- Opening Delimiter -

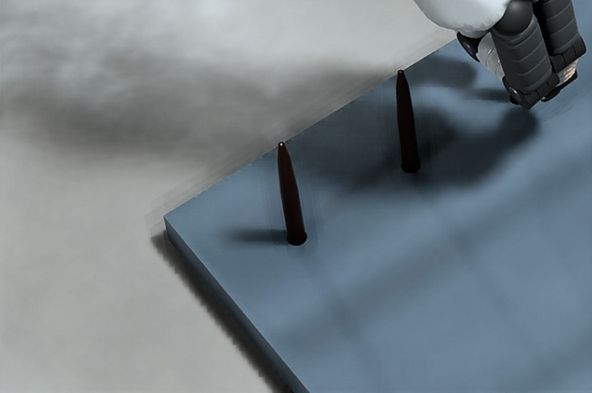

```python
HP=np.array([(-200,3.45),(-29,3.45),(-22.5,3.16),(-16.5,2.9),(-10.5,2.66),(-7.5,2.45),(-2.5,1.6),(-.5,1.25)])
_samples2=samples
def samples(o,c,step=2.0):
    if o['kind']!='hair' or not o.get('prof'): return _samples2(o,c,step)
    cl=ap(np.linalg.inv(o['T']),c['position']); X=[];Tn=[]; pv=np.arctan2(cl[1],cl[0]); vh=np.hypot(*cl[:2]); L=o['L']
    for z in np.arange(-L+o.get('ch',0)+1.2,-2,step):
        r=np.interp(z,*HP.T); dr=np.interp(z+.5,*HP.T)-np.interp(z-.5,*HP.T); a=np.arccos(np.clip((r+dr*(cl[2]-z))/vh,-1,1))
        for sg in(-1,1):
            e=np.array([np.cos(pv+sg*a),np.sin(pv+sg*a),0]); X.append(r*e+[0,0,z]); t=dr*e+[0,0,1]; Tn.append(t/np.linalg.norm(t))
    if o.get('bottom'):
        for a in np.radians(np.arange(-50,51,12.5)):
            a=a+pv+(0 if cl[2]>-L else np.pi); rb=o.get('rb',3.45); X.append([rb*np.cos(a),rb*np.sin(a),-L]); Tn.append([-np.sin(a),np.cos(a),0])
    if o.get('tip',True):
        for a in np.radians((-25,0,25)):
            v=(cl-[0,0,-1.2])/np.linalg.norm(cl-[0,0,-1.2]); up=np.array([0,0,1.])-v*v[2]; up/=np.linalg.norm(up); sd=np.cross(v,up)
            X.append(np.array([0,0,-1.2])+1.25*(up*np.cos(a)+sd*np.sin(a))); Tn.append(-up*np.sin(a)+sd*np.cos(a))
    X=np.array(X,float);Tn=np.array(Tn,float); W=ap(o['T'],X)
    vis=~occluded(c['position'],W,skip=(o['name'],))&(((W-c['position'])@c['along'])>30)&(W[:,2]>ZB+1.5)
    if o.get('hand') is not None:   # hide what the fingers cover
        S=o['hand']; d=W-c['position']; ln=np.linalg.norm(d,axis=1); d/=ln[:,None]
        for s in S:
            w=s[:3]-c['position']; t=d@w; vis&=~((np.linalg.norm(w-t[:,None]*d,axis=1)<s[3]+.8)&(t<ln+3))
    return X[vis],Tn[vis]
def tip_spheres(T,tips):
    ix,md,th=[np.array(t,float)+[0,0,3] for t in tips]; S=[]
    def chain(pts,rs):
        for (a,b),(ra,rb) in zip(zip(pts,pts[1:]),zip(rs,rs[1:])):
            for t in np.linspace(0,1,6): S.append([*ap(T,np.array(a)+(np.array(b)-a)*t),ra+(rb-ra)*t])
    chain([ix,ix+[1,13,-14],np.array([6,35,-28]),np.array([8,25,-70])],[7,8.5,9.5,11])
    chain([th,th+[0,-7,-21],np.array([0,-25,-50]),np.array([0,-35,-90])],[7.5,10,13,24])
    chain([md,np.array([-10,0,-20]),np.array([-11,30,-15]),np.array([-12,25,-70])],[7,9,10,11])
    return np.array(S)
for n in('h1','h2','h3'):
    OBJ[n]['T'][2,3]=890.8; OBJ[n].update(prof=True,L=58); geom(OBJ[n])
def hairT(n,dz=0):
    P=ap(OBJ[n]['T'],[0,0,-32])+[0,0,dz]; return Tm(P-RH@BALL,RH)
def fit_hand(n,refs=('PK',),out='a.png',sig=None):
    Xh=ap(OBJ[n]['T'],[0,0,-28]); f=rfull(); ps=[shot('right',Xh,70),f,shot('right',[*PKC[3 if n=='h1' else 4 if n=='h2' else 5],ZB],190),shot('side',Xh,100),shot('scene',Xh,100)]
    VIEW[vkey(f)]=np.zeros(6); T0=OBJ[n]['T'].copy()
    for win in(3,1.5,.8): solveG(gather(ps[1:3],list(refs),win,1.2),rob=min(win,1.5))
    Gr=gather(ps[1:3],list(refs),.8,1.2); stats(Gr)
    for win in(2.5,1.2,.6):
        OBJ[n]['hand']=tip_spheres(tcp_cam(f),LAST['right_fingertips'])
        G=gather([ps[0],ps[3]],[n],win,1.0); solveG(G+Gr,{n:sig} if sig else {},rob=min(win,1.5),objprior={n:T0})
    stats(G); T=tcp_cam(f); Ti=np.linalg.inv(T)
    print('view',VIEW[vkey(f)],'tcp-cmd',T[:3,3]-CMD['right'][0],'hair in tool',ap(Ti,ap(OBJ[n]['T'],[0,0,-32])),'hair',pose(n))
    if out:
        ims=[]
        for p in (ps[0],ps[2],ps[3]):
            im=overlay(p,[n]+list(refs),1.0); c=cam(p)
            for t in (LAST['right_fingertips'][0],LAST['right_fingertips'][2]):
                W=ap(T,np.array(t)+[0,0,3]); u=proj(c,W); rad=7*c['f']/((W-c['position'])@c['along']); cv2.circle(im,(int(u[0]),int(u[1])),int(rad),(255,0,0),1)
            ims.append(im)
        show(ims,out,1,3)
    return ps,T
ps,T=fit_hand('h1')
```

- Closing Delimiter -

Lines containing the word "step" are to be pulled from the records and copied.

def samples(o,c,step=2.0):
    if o['kind']!='hair' or not o.get('prof'): return _samples2(o,c,step)
    for z in np.arange(-L+o.get('ch',0)+1.2,-2,step):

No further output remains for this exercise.